Ein Sommer auf Malta von Marlies Ferber erschienen im Atlantik Verlag hat mich sofort angesprochen. Es ist zwar schon gefühlt ewig her, aber ich war bereits selbst dort und mir hat es sehr gut gefallen. Ich war allerdings nicht als Sprachlehrerin dort wie unsere Protagonistin Linda, ich habe nur meinen Urlaub dort verbracht. Linda sucht nach dem letzten Desaster mit ihrem Freund David eine Auszeit auf der Insel und will dort für einen Sommer in einer Sprachschule als Englischlehrerin arbeiten. In Malta gibt es aber auch reichlich potenzielle Charmbolzen, die um sie wetteifern und schnell gerät ihr Plan mit Abstand nehmen durcheinander. Es wird turbulenter als gedacht.

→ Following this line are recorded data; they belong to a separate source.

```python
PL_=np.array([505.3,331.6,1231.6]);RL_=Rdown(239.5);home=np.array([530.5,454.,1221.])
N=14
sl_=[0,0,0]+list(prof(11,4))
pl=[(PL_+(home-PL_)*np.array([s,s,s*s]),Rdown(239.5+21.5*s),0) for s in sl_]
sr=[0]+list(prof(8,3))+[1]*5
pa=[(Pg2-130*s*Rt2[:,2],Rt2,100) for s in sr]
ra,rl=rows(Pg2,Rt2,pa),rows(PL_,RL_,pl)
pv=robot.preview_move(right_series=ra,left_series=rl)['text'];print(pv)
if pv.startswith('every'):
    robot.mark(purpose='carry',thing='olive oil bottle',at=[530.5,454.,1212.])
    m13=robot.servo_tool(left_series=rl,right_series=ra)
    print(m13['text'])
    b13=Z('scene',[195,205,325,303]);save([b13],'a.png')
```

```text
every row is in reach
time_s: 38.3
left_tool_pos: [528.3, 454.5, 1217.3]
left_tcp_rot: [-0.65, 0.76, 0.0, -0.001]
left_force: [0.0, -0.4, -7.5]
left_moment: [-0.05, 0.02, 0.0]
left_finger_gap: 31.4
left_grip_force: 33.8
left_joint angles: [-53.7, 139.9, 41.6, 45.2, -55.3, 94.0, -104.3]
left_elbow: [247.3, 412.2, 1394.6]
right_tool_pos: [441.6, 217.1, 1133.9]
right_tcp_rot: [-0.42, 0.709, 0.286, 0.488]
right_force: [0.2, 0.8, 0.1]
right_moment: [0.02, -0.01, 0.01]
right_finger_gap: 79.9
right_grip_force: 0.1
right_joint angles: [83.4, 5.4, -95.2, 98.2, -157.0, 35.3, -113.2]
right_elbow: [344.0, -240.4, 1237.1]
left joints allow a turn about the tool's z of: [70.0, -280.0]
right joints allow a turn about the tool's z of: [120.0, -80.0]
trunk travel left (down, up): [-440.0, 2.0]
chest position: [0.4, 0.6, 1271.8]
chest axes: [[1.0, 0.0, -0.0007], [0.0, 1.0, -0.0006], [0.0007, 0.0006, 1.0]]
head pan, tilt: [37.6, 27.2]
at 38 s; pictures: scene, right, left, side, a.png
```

Marlies Ferber erzählt in einem angenehmen Schreibstil. Es startet mit dem Flug nach Malta, der total authentisch beschrieben ist und einem sofort das Gefühl vermittelt ebenfalls gerade im Flugzeug zu sitzen, den Gesprächen zu lauschen. In Malta selbst gibt es sogar Ortschaften sowie Ausflüge, die ich selbst schon kenne bzw. gemacht habe und muss sagen es zeugt alles von Sommer, Meer, Sonne sowie Urlaubsfeeling. Fast schon nebenbei gibt es ein wenig Eifersucht, Drama, Liebe, Wut und Verzweiflung, was den schönen Roman aber schlussendlich abrundet.

Ein wunderschöner leichter Roman für die Sommerzeit.